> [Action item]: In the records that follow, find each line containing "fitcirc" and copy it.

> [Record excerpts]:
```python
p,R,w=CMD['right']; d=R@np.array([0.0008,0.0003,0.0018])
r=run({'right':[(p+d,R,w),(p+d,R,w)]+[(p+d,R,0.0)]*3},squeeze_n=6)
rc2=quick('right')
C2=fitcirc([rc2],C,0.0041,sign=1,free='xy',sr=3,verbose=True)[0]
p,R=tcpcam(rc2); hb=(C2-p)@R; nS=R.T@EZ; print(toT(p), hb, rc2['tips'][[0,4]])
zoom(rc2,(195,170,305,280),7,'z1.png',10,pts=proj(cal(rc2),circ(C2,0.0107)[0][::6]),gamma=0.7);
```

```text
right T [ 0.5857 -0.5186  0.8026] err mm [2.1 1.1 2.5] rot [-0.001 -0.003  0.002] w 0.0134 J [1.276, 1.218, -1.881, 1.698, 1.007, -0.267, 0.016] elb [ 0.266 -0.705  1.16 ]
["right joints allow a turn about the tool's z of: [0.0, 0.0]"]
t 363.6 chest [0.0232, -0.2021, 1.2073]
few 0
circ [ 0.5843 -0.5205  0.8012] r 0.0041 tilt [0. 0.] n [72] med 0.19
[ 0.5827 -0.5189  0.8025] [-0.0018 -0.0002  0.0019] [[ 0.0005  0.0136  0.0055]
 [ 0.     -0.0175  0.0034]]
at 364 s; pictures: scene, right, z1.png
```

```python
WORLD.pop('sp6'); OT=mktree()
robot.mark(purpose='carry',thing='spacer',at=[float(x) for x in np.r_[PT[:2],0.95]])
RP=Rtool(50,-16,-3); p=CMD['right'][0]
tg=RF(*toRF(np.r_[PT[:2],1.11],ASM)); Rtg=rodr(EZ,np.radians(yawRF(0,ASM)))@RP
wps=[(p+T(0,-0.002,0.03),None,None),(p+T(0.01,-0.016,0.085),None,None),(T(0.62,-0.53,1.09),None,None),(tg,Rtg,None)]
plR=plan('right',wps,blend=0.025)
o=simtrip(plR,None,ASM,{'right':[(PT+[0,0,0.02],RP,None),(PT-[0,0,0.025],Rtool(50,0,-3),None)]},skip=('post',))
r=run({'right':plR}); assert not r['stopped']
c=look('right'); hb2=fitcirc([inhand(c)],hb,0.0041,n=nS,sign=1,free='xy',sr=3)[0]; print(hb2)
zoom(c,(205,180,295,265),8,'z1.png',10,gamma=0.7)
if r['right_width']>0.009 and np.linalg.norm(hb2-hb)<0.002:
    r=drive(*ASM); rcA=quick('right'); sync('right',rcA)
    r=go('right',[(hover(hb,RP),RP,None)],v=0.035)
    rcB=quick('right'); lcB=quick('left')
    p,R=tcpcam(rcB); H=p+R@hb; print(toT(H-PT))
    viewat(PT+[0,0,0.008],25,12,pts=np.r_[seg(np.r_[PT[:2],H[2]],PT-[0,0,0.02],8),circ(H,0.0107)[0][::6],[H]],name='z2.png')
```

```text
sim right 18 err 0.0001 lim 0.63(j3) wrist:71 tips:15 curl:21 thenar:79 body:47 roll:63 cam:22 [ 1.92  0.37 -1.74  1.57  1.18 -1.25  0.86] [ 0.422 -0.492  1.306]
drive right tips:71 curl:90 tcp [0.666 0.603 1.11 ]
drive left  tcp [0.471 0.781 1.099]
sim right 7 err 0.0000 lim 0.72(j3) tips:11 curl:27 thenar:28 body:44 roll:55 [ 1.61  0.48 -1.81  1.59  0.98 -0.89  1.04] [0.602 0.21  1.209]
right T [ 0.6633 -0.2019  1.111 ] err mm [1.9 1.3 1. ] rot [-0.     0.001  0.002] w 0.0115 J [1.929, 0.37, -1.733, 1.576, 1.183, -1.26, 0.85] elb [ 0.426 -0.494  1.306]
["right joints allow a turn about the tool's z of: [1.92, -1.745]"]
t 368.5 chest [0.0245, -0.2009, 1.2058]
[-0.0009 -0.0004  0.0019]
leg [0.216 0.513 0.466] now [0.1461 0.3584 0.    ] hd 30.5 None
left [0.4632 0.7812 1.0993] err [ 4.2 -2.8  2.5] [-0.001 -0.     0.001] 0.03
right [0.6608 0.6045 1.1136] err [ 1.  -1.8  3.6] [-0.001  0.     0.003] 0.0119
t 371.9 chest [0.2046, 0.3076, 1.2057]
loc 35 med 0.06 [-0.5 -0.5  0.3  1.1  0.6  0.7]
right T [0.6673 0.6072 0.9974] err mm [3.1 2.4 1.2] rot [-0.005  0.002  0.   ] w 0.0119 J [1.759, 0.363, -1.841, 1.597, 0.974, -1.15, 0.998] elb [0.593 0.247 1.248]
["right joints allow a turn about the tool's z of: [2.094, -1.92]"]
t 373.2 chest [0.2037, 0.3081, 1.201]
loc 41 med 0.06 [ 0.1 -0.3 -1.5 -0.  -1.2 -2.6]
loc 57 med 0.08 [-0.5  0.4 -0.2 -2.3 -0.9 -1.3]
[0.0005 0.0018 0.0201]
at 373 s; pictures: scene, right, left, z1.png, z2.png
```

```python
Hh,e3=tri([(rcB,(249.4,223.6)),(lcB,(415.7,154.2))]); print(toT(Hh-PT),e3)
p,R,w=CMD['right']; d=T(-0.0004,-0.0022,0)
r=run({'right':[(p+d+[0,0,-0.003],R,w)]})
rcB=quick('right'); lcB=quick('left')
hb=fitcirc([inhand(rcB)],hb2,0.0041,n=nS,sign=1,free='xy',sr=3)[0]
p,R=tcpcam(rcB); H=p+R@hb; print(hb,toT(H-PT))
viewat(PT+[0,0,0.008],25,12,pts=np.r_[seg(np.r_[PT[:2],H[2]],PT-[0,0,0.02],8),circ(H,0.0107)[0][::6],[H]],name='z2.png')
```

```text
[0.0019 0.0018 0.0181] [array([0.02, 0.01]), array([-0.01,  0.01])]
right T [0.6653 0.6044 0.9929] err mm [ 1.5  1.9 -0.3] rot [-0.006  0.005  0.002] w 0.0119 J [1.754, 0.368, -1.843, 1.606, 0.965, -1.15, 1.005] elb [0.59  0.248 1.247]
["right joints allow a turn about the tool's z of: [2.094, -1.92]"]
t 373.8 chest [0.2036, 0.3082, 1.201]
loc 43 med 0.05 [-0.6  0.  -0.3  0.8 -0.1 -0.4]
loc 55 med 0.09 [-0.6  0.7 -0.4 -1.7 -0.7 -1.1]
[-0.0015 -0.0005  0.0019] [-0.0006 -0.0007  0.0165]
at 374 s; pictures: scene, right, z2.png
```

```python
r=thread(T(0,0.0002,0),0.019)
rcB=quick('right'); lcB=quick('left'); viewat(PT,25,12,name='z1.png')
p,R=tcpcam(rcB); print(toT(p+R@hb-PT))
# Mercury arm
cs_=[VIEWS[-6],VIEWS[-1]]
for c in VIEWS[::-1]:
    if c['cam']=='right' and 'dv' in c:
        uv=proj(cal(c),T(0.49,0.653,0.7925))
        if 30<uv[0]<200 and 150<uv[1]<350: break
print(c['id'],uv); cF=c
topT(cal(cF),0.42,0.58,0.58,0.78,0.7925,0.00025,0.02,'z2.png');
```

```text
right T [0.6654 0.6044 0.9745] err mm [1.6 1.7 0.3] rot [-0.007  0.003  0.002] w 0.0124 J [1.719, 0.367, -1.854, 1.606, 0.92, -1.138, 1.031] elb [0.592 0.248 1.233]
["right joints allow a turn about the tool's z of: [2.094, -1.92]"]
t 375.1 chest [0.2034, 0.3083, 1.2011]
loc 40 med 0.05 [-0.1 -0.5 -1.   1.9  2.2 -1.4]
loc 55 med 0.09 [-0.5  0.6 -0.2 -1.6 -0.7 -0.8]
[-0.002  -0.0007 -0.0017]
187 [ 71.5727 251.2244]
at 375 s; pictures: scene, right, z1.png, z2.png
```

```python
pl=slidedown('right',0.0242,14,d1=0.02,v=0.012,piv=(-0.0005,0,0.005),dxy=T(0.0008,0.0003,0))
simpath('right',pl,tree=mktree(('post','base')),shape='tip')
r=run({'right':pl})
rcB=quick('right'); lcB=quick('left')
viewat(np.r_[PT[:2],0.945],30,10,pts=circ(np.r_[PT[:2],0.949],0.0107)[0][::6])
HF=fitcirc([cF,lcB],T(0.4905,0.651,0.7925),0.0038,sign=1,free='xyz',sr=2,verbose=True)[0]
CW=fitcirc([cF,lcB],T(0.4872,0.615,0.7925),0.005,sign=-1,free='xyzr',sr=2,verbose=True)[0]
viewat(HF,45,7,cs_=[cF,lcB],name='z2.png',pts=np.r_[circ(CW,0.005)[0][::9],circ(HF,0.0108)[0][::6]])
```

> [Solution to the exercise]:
C2=fitcirc([rc2],C,0.0041,sign=1,free='xy',sr=3,verbose=True)[0]
c=look('right'); hb2=fitcirc([inhand(c)],hb,0.0041,n=nS,sign=1,free='xy',sr=3)[0]; print(hb2)
hb=fitcirc([inhand(rcB)],hb2,0.0041,n=nS,sign=1,free='xy',sr=3)[0]
HF=fitcirc([cF,lcB],T(0.4905,0.651,0.7925),0.0038,sign=1,free='xyz',sr=2,verbose=True)[0]
CW=fitcirc([cF,lcB],T(0.4872,0.615,0.7925),0.005,sign=-1,free='xyzr',sr=2,verbose=True)[0]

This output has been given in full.